To provide some more convenience, we have included a comparison feature in our Excel add-in Professor Excel Tools.

1. Just click on the Compare Sheets button on the Professor Excel ribbon.
2. Select the sheets you would like to compare. Also possible: Use sheets from other workbooks (for example when you revised / updated version is open and the original worksheet is saved on your hard drive).
3. How do you want to compare the two worksheets? You can define in detail: Show all values from the updated version and highlight the changes or only show the cells that have changed.

The results (depending on the settings), look like this:

This function is included in our Excel Add-In ‘Professor Excel Tools’

More than 35,000 users can’t be wrong.

## Approach B: Content-wise comparison – compare two lists (also, if sorting has changed)

Our second approach is much more complex than the first one. But: It regards differently sorted lists and tables as well as different column structures (order and names).

### Method B1: See differences of two simple lists

Let’s take a look at an easier example: You have two lists and want to know which items are in both lists, and which item is only available in one of the lists.

1. First, set up a comparison table. This might as well be an additional worksheet. The first column will later on contain the whole list. The following columns will show, if the item is available in the lists.
So, in order to compile a lists with all items, first copy both lists completely underneath each other.
2. Next – as many items might occur two times in our combined list – we need to remove duplicates. Excel provides a (very useful) function, called “Remove Duplicates”. Therefore, select the whole list and go to Data and click on Remove Duplicates.
3. As the last step, we count how often each item occurs in each list. In our example, the formula in cell G4 would be “=COUNTIFS(\$B\$4:\$B\$6,\$F4)”. Do it the same way in column H for the second list. If you need assistance with the COUNTIFS function, please refer to this article.

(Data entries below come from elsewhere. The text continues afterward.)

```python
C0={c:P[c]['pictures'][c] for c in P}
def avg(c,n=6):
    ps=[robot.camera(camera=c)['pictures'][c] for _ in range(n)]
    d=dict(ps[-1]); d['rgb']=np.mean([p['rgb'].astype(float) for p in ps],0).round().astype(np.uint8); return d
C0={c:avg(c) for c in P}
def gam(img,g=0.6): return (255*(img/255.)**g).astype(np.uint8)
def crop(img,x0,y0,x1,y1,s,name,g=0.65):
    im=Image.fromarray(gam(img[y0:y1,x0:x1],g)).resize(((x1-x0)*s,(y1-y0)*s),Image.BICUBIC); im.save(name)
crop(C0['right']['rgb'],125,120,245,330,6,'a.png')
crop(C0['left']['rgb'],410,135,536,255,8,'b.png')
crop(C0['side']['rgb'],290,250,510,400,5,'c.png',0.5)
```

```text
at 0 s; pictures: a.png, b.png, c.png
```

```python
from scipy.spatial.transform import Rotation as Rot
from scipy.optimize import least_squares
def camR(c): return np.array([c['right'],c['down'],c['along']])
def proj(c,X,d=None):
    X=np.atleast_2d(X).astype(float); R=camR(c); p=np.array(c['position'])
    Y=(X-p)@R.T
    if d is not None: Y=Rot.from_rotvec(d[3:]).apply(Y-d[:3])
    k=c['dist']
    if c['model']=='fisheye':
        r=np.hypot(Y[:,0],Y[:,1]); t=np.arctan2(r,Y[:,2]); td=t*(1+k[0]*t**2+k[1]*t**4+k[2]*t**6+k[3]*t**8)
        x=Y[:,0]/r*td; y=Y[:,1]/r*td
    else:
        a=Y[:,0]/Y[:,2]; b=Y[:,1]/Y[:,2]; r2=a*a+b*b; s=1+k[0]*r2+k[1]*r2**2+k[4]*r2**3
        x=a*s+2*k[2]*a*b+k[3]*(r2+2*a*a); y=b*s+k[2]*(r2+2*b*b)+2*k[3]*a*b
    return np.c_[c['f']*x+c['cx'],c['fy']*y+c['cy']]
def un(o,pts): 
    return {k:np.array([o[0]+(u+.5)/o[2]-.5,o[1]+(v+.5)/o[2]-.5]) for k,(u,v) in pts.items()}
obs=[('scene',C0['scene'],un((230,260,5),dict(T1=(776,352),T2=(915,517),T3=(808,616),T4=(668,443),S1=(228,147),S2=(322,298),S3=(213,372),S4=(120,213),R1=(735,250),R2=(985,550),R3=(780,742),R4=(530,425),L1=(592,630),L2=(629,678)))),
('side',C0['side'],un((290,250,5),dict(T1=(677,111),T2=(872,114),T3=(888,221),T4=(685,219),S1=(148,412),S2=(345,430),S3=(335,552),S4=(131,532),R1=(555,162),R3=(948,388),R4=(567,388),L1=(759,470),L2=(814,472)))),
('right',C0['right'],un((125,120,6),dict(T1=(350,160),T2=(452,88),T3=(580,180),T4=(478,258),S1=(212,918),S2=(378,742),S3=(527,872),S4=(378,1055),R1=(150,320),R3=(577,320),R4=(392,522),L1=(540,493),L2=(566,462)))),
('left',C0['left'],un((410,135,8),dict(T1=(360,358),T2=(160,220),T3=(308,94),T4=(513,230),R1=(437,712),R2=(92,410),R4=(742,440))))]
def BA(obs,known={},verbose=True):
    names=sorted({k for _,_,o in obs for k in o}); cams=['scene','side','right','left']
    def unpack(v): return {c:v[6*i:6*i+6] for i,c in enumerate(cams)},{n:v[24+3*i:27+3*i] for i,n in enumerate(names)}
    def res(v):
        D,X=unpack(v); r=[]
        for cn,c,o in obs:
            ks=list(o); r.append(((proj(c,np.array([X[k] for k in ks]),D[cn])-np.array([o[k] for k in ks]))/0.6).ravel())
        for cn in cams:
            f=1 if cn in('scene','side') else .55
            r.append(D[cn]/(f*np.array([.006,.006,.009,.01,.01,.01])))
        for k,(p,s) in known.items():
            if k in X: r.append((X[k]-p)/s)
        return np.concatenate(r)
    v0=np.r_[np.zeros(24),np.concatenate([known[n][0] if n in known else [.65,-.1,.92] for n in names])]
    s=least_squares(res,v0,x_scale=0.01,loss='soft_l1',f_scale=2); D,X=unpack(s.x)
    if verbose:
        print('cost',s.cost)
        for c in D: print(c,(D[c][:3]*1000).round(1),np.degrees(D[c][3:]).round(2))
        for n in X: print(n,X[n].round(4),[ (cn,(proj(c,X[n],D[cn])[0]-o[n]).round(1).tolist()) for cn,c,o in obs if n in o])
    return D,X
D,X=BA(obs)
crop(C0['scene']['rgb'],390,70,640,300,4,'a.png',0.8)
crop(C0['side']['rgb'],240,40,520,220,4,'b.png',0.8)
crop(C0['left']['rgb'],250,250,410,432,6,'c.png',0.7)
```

There are probably also other methods to compare two lists, but these steps should be comparatively easy.

Now, we are coming to the most complex method to compare two tables. It can deal with different structures and changed rows (sorted, etc.).

Requirements:

• The tables must have a primary key. A primary key is able to identify each data entry. It might also be a combination of several columns as you will see in the example.

To allow such complex comparison, I have created a template. This template should be fairly easy to use.

#### How to use our comparison template

The template has two comparison worksheets:

1. Sheet “Settings”: On the sheet Settings you have to fill in the basic settings, including both sheet names (of the original and revised worksheets) and in which row and column the data starts.
2. The actual comparison takes place on the sheet “Comparison”. You don’t have to change anything here.

Start by copying your two worksheets into this template (you can of course remove the example data sheets) like in this example:

#### Basic comparison settings on Sheet “Settings”

On the sheet settings you have to define the basic settings, separated into two parts: Table locations (where are the two tables located with sheet name, first row, first column and the primary key column). The lower part has the column list in which – in case sequence or names of the columns have changed – you check and if necessary correct the column mapping.

The sheet has detailed instructions so I am not going much further here.

#### How to understand the comparison results

Once you have filled in the settings, go to the second sheet to see the result. Nothing to fill in here, but filter column B to “1”. 1 means that something has changed. You can see the comparison column by column – all changes are highlighted in orange.